OCEANIC-AF, a phase III study investigating asundexian compared to apixaban (a direct oral anticoagulant) in patients with atrial fibrillation at risk for stroke is being stopped early. This decision is based on the recommendation of the study’s Independent Data Monitoring Committee (IDMC) as part of ongoing surveillance which showed an inferior efficacy of asundexian versus the control arm. Bayer will further analyze the data to understand the outcome and publish the data.

Available safety data are consistent with previously reported safety profiles of asundexian. The IDMC recommends continuing the OCEANIC-STROKE phase III study as planned.

Appropriate measures will be taken to close the OCEANIC-AF study and patients will be contacted by their treating physicians/investigators to discuss next steps.

“Although the results from this analysis do not support the continuation of the OCEANIC-AF study, we will continue investigating asundexian in the OCEANIC-STROKE study and are currently reevaluating other indications in patients in need of antithrombotic treatment,” said Dr.
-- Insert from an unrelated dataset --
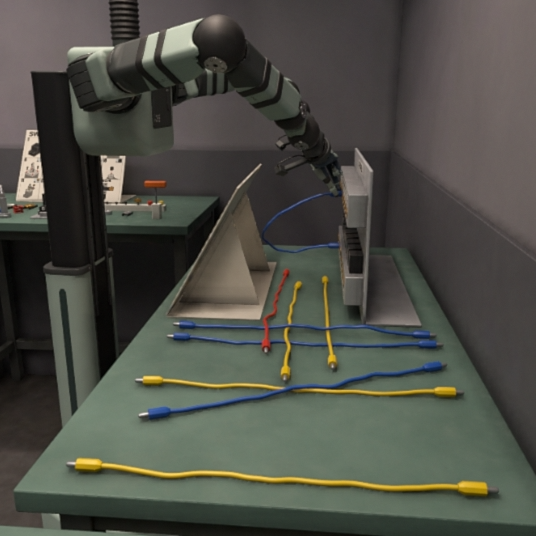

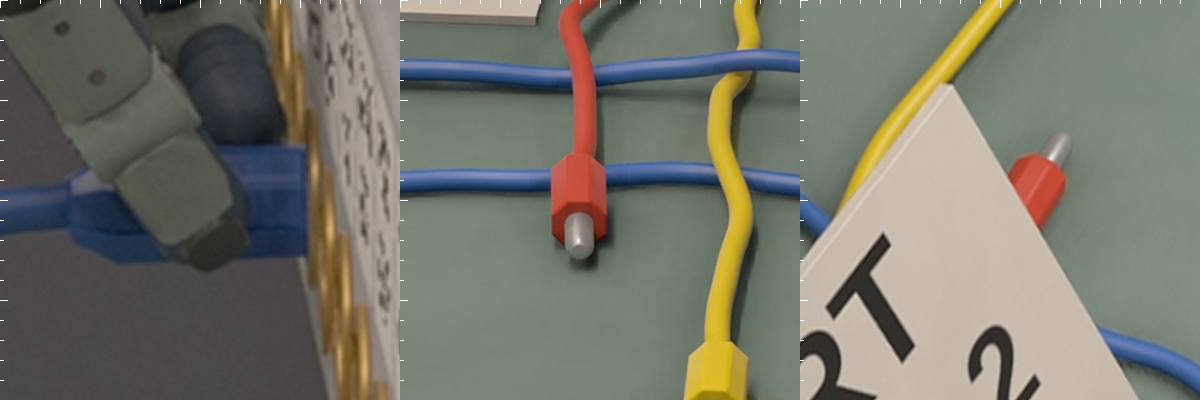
Christian Rommel, Member of the Executive Committee of Bayer AG’s Pharmaceutical Division and Global Head of Research and Development.

Other evidence suggests the benefit of anticoagulation therapy on top of standard of care in the population of the OCEANIC-STROKE study which lacks adequate treatment options.

Asundexian is an investigational agent and has not been approved by any health authority for use in any country, for any indication.